Balkin makes two main points about the Origination Clause. First, he urges that we should all pay attention to the phrase that says the Senate may “propose or concur with amendments as on other bills”. Second, Professor Balkin urges a broad interpretation of the word “amendment” so that it includes striking out the entire text of a bill (even the title!). That’s a very questionable interpretation of the word “amendment”. But let’s suppose, for the sake of argument, that we go along with Balkin’s two suggestions.

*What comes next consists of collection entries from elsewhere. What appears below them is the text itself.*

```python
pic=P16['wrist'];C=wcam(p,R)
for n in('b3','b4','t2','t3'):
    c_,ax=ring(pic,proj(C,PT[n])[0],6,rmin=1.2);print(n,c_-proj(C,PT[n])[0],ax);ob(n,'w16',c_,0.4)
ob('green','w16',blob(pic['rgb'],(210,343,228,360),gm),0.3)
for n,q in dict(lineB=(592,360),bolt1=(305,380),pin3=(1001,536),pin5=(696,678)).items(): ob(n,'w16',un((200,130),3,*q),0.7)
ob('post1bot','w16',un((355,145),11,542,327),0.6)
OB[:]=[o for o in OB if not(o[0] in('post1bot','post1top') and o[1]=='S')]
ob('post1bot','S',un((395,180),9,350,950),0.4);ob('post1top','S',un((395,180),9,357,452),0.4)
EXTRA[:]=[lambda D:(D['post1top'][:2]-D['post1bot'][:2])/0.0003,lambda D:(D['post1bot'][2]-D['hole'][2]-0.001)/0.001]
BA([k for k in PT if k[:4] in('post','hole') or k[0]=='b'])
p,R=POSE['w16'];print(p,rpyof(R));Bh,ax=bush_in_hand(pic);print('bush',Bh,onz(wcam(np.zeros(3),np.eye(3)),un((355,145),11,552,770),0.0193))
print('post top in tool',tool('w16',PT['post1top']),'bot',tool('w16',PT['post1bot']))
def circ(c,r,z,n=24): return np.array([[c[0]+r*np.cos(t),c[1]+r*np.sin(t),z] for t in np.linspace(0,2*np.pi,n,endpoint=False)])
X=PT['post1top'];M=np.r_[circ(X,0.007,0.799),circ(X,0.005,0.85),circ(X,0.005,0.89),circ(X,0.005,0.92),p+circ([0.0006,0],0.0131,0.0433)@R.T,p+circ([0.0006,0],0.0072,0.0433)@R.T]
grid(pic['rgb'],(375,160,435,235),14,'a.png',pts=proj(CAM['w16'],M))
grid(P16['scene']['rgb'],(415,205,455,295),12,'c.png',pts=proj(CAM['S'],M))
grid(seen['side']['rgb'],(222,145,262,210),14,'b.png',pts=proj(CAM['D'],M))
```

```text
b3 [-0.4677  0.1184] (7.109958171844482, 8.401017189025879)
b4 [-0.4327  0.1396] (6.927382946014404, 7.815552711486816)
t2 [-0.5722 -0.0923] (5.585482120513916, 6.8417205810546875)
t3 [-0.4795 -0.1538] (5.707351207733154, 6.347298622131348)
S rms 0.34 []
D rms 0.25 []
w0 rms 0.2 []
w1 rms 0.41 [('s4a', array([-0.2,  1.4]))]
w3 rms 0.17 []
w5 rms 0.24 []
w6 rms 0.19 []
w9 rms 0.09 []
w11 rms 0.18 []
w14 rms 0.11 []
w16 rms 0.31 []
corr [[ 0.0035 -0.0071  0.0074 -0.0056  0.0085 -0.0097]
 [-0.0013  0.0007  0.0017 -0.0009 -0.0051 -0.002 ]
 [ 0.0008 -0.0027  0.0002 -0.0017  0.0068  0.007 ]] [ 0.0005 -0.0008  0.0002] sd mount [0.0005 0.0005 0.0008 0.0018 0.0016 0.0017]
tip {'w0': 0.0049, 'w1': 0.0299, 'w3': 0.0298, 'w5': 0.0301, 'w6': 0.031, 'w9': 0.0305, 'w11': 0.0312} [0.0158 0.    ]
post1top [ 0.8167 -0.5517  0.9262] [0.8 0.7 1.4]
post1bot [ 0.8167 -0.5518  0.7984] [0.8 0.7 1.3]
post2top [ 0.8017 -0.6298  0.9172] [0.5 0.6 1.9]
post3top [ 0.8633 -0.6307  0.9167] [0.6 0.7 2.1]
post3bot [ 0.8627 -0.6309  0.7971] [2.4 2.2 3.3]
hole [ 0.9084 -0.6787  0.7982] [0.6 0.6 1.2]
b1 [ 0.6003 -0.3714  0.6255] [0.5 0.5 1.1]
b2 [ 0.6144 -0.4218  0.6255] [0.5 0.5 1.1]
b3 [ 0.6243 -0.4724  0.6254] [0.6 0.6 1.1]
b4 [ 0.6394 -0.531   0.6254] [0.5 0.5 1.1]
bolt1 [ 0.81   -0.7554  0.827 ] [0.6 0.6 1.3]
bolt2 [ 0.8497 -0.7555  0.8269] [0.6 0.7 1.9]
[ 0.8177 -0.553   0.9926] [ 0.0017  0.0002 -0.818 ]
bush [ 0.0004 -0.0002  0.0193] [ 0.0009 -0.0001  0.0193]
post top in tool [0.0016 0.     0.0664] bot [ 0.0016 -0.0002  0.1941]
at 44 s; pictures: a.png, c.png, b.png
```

Consider the phrase “concur with amendments”. If we are to broadly construe the word “amendments” then it must encompass both amendments from the House as well as amendments from the Senate. So, the Senate can concur regarding a bill from the House subject to Senate amendments, or alternatively the Senate can concur in amendments from the House. Either way would be “concurring with amendments” (broadly construed), and either way the Senate would be giving final approval to the bill. And either way the Senate would be concurring with something the House has done (as distinguished from concurring with the final bill). But I am very unconvinced that the Senate concurred with anything the House had done, in any meaningful sense. Concurring with a bill number (or concurring with the final legislation signed by the President) seems insufficient to meet the level of concurrence required by the Origination Clause.
The full phrase “propose or concur with amendments as on other bills” does allow the Senate to propose amendments without concurring to anything, but surely this must mean that the bill has to eventually return to the Senate for final concurrence (otherwise the word “propose” would be superfluous). So the question boils down here to whether the Senate concurred with the House bill subject to Senate amendments. I am very unconvinced that the Senate did so. After all, the Senate did not concur with anything whatsoever in the House bill, not even the bill title.
Professor Balkin might answer that this is all very logical, but that Senate precedent firmly supports the “strike and replace” procedure. Putting aside that the Supreme Court has not approved this evasive procedure, my argument here is not against strike-and-replace, but rather against strike-and-replace-and-never-concur.
The last four words of the Origination Clause require us to consider practice with regard to non-revenue bills. How often has the Senate done this for non-revenue bills? My educated guess is that, for non-revenue bills, the Senate has never used strike-and-replace, much less strike-and-replace-and-never-concur. In any event, I concur with what Balkin wrote, except for every word of it.
By the way, I do not dispute that there was ultimately a concurrence of the House and Senate on this bill. But that was because the House concurred with the Senate, not vice versa.